L’enquête Boohoo montre l’intérêt de cette approche par série de produits. La DGCCRF indique avoir analysé les prix de plusieurs centaines d’articles, en rapprochant prix de vente, prix barrés et pourcentages de réduction. Elle ne dit pas que chaque page du site était irrégulière ; elle décrit une proportion de contrôles non conformes et une méthode de vérification portant sur la réalité de la baisse. Une entreprise qui répond à une enquête doit donc distinguer la matérialité de chaque référence de l’extrapolation statistique. Elle peut demander la liste exacte des pages, des dates, des prix et des paramètres retenus, puis vérifier si l’échantillon correspond bien au grief formulé.
L’article L. 121-2 complète cette règle. Une pratique commerciale est trompeuse lorsqu’elle repose sur des présentations fausses ou de nature à induire en erreur, notamment sur les caractéristiques du bien, sa composition, son prix, le mode de calcul du prix, le caractère promotionnel et les conditions de vente.
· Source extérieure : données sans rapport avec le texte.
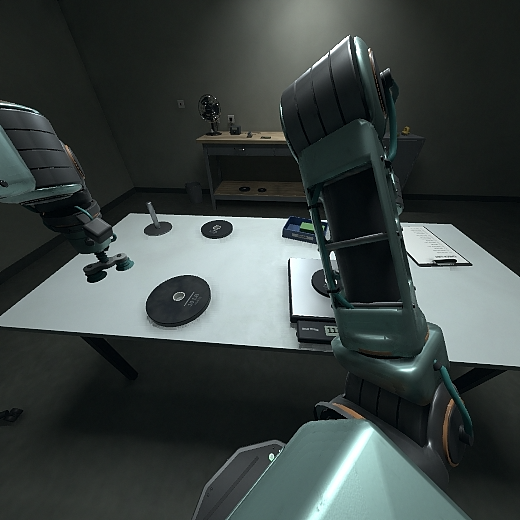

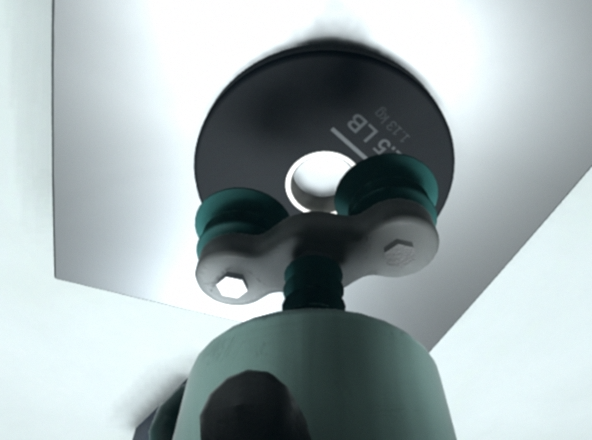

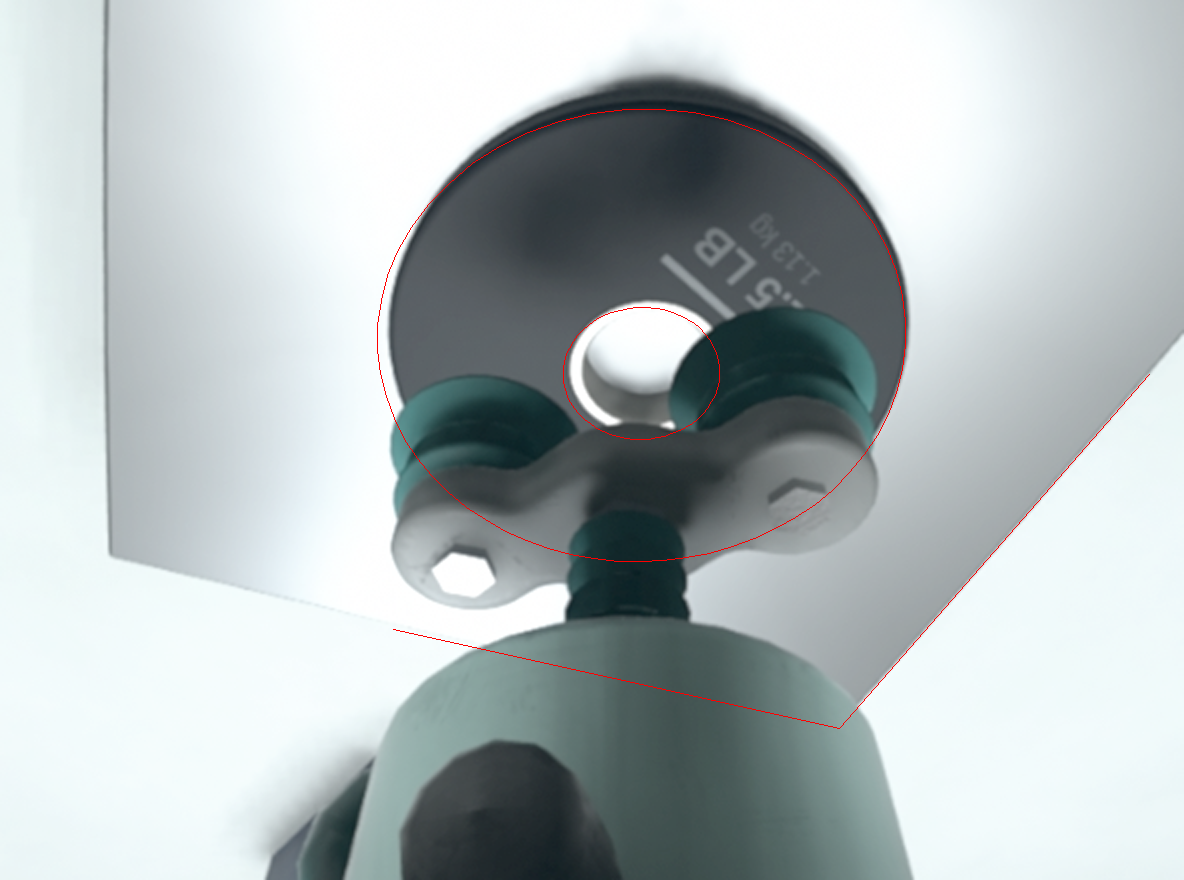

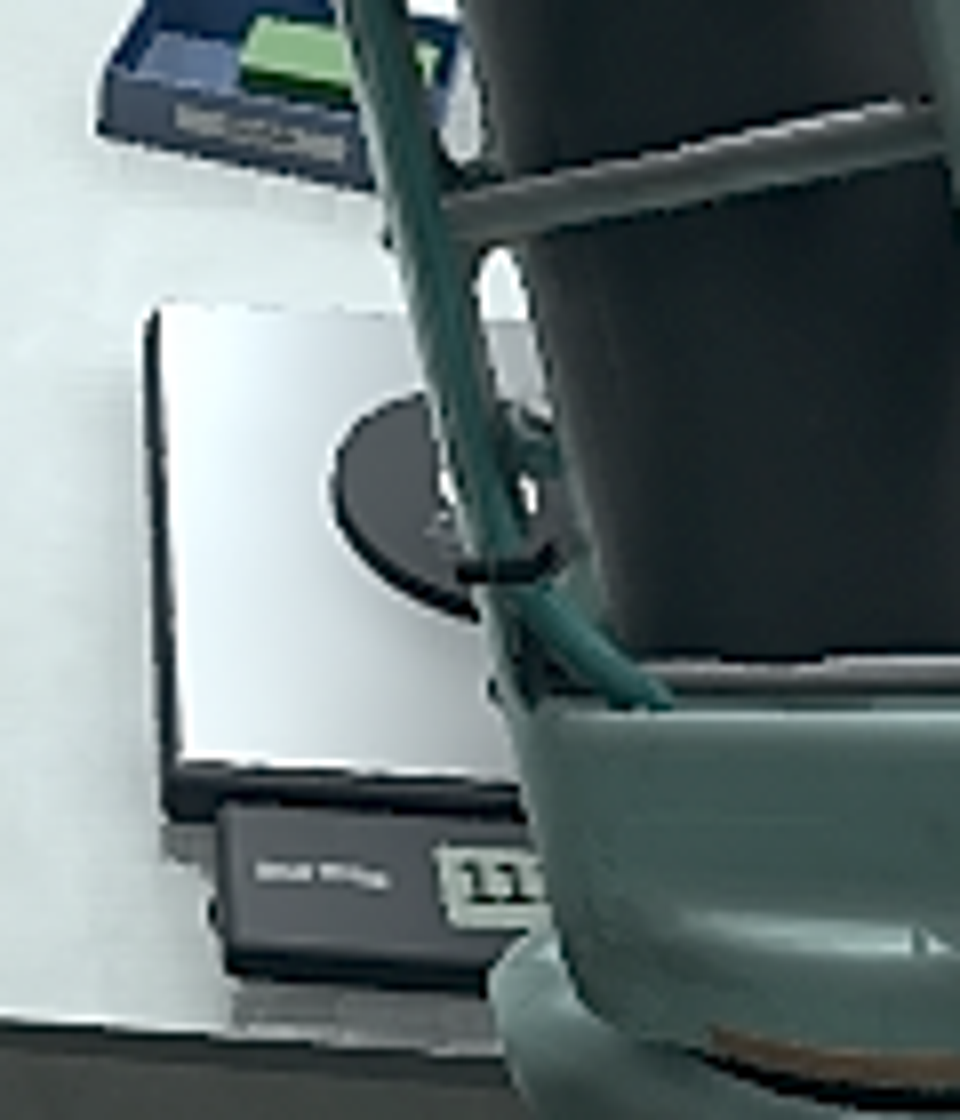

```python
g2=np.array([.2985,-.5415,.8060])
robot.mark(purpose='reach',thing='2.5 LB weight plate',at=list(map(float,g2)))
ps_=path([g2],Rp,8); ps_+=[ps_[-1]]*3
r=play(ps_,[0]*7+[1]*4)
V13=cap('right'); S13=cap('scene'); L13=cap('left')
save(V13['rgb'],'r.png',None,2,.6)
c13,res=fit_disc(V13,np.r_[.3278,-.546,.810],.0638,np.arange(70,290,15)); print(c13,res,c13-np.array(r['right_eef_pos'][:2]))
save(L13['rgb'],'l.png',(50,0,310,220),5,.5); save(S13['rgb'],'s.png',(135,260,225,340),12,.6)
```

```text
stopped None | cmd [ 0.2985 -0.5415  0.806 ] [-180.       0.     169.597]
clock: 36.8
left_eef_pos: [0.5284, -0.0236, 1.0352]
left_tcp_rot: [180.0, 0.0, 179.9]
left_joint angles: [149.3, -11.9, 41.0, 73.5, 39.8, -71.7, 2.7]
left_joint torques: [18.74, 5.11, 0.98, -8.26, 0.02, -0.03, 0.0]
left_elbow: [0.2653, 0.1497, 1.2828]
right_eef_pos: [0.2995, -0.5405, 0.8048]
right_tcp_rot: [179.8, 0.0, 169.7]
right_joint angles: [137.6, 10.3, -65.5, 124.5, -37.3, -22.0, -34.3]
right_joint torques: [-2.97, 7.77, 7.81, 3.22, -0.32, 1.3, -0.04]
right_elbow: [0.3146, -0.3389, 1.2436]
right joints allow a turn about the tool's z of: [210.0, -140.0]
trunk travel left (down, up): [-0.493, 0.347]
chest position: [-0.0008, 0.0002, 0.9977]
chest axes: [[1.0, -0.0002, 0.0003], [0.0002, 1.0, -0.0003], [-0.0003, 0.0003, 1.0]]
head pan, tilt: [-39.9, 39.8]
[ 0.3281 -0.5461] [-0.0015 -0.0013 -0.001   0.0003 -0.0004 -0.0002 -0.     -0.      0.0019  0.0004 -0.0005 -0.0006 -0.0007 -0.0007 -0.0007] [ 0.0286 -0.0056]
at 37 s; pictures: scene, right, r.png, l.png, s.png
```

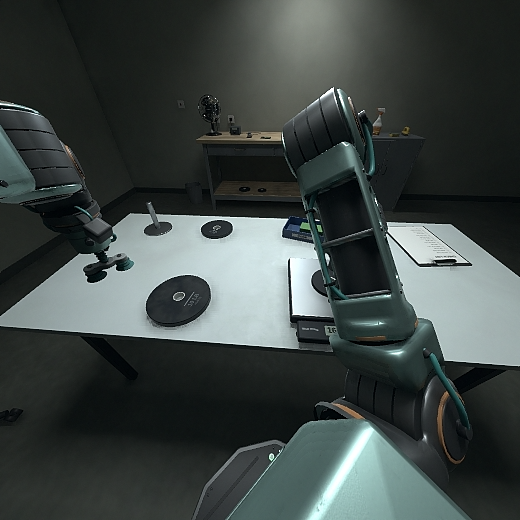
La formule légale vise « le prix ou le mode de calcul du prix ». Le même texte permet donc de traiter dans une seule qualification les faux pourcentages, les références invérifiables et une information inexacte sur la matière d’un produit. La règle se lit dans l’article L. 121-2 du Code de la consommation.
Le dossier peut aussi relever d’une omission trompeuse. L’article L. 121-3 vise le professionnel qui « omet, dissimule ou fournit de façon inintelligible » une information substantielle, compte tenu du support employé et du moment où l’information est communiquée. Une page mobile qui affiche un grand prix barré, mais renvoie l’explication du prix de référence dans un document difficile à trouver, peut être examinée sous cet angle. Il faut analyser la présentation dans son ensemble : emplacement du prix, contraste, chronomètre, mention de fin de vente, conditions d’accès, identité du vendeur, frais et composition. L’article L. 121-3 du Code de la consommation encadre cette analyse.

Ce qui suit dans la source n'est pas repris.